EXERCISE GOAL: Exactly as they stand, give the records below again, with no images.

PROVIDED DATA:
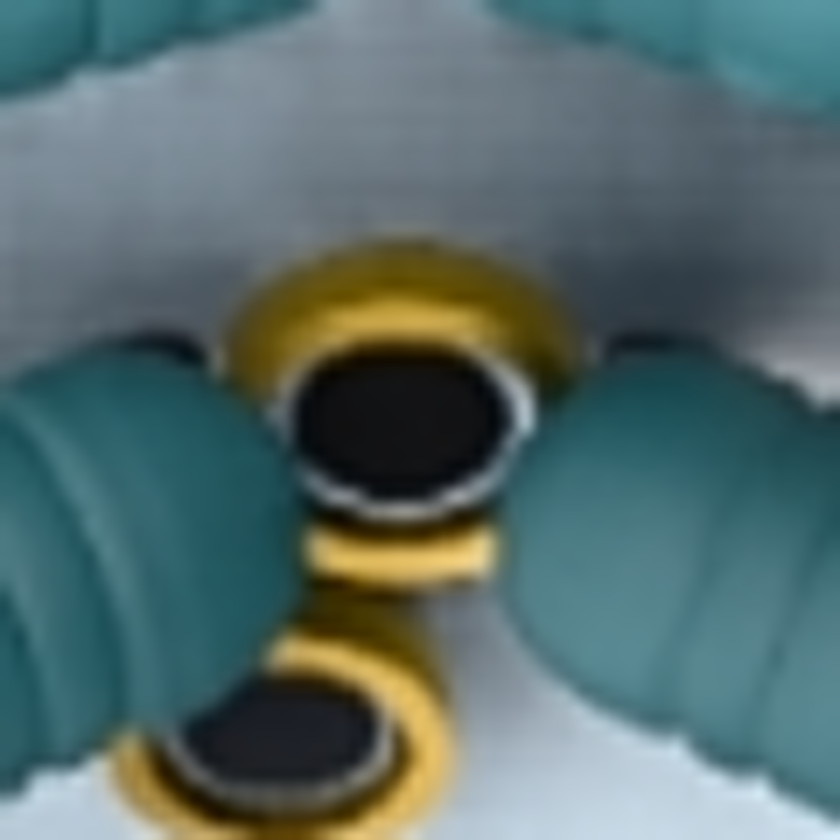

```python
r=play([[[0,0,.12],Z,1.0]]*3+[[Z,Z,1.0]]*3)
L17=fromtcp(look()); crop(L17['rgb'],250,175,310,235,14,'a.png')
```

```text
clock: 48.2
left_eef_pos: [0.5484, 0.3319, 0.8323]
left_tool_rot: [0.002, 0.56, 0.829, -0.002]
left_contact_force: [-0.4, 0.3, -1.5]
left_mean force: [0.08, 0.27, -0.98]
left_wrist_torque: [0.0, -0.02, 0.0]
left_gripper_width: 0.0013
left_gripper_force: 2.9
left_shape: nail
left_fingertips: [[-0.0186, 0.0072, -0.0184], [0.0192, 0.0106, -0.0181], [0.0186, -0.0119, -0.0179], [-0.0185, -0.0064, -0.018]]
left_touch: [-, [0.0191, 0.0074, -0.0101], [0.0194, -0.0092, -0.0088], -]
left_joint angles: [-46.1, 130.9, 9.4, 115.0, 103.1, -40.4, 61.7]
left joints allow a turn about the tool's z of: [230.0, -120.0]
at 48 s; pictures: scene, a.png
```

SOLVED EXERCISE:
```python
r=play([[[0,0,.12],Z,1.0]]*3+[[Z,Z,1.0]]*3)
L17=fromtcp(look()); crop(L17['rgb'],250,175,310,235,14,'a.png')
```

```text
clock: 48.2
left_eef_pos: [0.5484, 0.3319, 0.8323]
left_tool_rot: [0.002, 0.56, 0.829, -0.002]
left_contact_force: [-0.4, 0.3, -1.5]
left_mean force: [0.08, 0.27, -0.98]
left_wrist_torque: [0.0, -0.02, 0.0]
left_gripper_width: 0.0013
left_gripper_force: 2.9
left_shape: nail
left_fingertips: [[-0.0186, 0.0072, -0.0184], [0.0192, 0.0106, -0.0181], [0.0186, -0.0119, -0.0179], [-0.0185, -0.0064, -0.018]]
left_touch: [-, [0.0191, 0.0074, -0.0101], [0.0194, -0.0092, -0.0088], -]
left_joint angles: [-46.1, 130.9, 9.4, 115.0, 103.1, -40.4, 61.7]
left joints allow a turn about the tool's z of: [230.0, -120.0]
at 48 s; pictures: scene, a.png
```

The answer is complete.